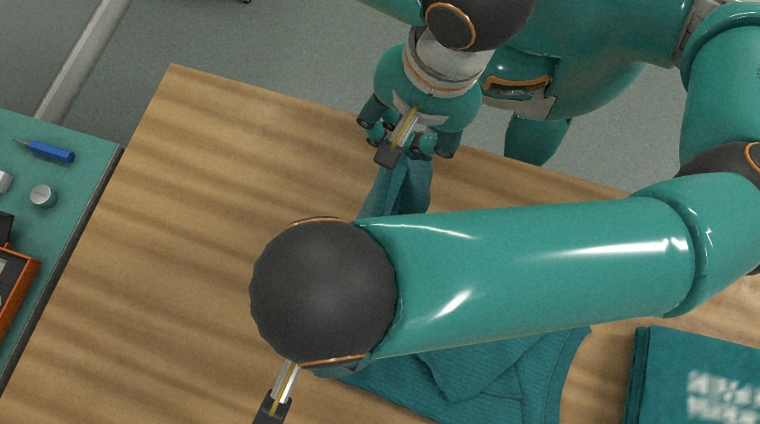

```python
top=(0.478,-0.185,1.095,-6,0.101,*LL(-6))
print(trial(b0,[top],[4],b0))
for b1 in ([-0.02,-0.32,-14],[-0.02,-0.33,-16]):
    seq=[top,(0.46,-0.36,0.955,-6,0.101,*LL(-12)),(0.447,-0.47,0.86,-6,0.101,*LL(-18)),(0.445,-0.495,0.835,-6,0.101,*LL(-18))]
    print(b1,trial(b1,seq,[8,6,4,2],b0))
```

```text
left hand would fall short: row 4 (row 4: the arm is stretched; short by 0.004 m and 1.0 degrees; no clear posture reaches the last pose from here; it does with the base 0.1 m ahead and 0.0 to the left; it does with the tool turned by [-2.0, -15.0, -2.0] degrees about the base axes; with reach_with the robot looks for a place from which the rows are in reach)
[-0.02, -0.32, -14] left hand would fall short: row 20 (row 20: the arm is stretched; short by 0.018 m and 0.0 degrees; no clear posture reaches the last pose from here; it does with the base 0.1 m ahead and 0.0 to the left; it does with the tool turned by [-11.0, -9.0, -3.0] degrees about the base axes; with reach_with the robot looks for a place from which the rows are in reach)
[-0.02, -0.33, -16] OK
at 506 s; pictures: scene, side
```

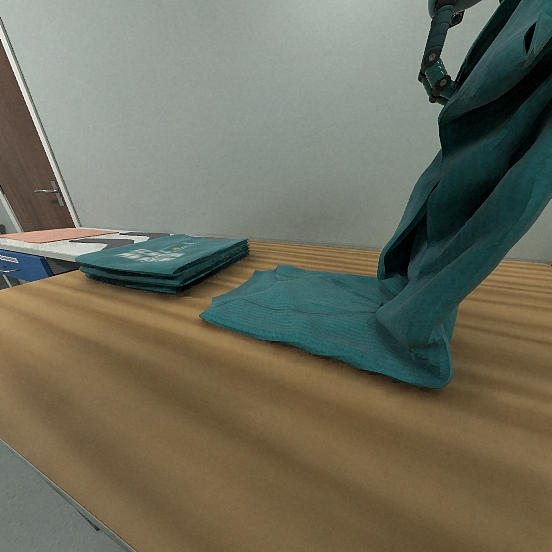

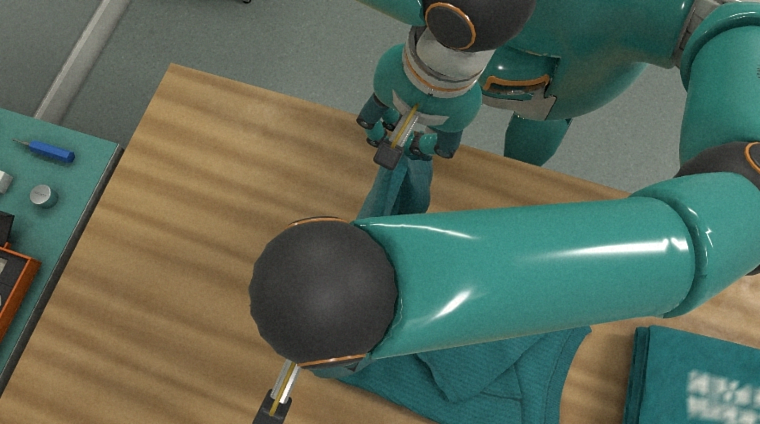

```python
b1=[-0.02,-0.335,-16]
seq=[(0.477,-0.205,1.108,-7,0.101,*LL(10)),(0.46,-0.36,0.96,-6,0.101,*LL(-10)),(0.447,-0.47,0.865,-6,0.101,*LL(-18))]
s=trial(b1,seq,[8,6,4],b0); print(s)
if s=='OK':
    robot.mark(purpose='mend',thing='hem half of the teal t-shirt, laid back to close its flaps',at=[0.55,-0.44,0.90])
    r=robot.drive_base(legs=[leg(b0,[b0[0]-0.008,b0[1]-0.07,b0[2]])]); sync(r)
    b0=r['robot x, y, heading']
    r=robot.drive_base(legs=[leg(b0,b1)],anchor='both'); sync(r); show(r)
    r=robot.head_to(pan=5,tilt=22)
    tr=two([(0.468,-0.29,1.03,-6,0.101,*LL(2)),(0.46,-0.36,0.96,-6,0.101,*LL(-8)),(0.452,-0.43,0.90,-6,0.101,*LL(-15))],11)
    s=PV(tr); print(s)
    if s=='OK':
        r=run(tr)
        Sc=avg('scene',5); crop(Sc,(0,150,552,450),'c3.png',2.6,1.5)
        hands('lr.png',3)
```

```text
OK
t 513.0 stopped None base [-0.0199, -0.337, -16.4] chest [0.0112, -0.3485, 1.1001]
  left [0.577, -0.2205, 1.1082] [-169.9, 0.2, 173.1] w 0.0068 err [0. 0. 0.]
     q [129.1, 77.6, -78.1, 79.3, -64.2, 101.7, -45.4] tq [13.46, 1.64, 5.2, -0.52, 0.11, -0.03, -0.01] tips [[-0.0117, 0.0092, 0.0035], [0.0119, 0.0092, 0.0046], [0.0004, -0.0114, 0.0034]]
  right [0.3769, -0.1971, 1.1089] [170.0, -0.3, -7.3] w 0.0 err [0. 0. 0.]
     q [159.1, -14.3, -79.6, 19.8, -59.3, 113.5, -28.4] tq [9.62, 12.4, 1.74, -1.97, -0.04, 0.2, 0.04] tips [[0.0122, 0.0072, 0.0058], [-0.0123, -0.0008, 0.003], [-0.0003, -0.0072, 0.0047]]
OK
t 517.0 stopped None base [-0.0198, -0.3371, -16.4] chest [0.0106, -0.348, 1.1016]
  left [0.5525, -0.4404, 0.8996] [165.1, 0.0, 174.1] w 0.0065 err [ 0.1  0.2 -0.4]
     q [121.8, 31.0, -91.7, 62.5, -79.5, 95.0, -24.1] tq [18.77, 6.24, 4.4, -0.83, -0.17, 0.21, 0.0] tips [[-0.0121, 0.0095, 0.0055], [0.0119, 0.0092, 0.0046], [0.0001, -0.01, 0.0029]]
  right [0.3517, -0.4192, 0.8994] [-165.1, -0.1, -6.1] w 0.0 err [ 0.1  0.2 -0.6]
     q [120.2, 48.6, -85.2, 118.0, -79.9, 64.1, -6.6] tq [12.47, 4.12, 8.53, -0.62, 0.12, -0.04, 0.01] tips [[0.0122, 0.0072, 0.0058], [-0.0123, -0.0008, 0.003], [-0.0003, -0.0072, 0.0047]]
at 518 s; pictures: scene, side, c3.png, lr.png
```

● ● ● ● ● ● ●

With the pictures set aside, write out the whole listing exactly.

```python
top=(0.478,-0.185,1.095,-6,0.101,*LL(-6))
print(trial(b0,[top],[4],b0))
for b1 in ([-0.02,-0.32,-14],[-0.02,-0.33,-16]):
    seq=[top,(0.46,-0.36,0.955,-6,0.101,*LL(-12)),(0.447,-0.47,0.86,-6,0.101,*LL(-18)),(0.445,-0.495,0.835,-6,0.101,*LL(-18))]
    print(b1,trial(b1,seq,[8,6,4,2],b0))
```

```text
left hand would fall short: row 4 (row 4: the arm is stretched; short by 0.004 m and 1.0 degrees; no clear posture reaches the last pose from here; it does with the base 0.1 m ahead and 0.0 to the left; it does with the tool turned by [-2.0, -15.0, -2.0] degrees about the base axes; with reach_with the robot looks for a place from which the rows are in reach)
[-0.02, -0.32, -14] left hand would fall short: row 20 (row 20: the arm is stretched; short by 0.018 m and 0.0 degrees; no clear posture reaches the last pose from here; it does with the base 0.1 m ahead and 0.0 to the left; it does with the tool turned by [-11.0, -9.0, -3.0] degrees about the base axes; with reach_with the robot looks for a place from which the rows are in reach)
[-0.02, -0.33, -16] OK
at 506 s; pictures: scene, side
```



```python
b1=[-0.02,-0.335,-16]
seq=[(0.477,-0.205,1.108,-7,0.101,*LL(10)),(0.46,-0.36,0.96,-6,0.101,*LL(-10)),(0.447,-0.47,0.865,-6,0.101,*LL(-18))]
s=trial(b1,seq,[8,6,4],b0); print(s)
if s=='OK':
    robot.mark(purpose='mend',thing='hem half of the teal t-shirt, laid back to close its flaps',at=[0.55,-0.44,0.90])
    r=robot.drive_base(legs=[leg(b0,[b0[0]-0.008,b0[1]-0.07,b0[2]])]); sync(r)
    b0=r['robot x, y, heading']
    r=robot.drive_base(legs=[leg(b0,b1)],anchor='both'); sync(r); show(r)
    r=robot.head_to(pan=5,tilt=22)
    tr=two([(0.468,-0.29,1.03,-6,0.101,*LL(2)),(0.46,-0.36,0.96,-6,0.101,*LL(-8)),(0.452,-0.43,0.90,-6,0.101,*LL(-15))],11)
    s=PV(tr); print(s)
    if s=='OK':
        r=run(tr)
        Sc=avg('scene',5); crop(Sc,(0,150,552,450),'c3.png',2.6,1.5)
        hands('lr.png',3)
```

```text
OK
t 513.0 stopped None base [-0.0199, -0.337, -16.4] chest [0.0112, -0.3485, 1.1001]
  left [0.577, -0.2205, 1.1082] [-169.9, 0.2, 173.1] w 0.0068 err [0. 0. 0.]
     q [129.1, 77.6, -78.1, 79.3, -64.2, 101.7, -45.4] tq [13.46, 1.64, 5.2, -0.52, 0.11, -0.03, -0.01] tips [[-0.0117, 0.0092, 0.0035], [0.0119, 0.0092, 0.0046], [0.0004, -0.0114, 0.0034]]
  right [0.3769, -0.1971, 1.1089] [170.0, -0.3, -7.3] w 0.0 err [0. 0. 0.]
     q [159.1, -14.3, -79.6, 19.8, -59.3, 113.5, -28.4] tq [9.62, 12.4, 1.74, -1.97, -0.04, 0.2, 0.04] tips [[0.0122, 0.0072, 0.0058], [-0.0123, -0.0008, 0.003], [-0.0003, -0.0072, 0.0047]]
OK
t 517.0 stopped None base [-0.0198, -0.3371, -16.4] chest [0.0106, -0.348, 1.1016]
  left [0.5525, -0.4404, 0.8996] [165.1, 0.0, 174.1] w 0.0065 err [ 0.1  0.2 -0.4]
     q [121.8, 31.0, -91.7, 62.5, -79.5, 95.0, -24.1] tq [18.77, 6.24, 4.4, -0.83, -0.17, 0.21, 0.0] tips [[-0.0121, 0.0095, 0.0055], [0.0119, 0.0092, 0.0046], [0.0001, -0.01, 0.0029]]
  right [0.3517, -0.4192, 0.8994] [-165.1, -0.1, -6.1] w 0.0 err [ 0.1  0.2 -0.6]
     q [120.2, 48.6, -85.2, 118.0, -79.9, 64.1, -6.6] tq [12.47, 4.12, 8.53, -0.62, 0.12, -0.04, 0.01] tips [[0.0122, 0.0072, 0.0058], [-0.0123, -0.0008, 0.003], [-0.0003, -0.0072, 0.0047]]
at 518 s; pictures: scene, side, c3.png, lr.png
```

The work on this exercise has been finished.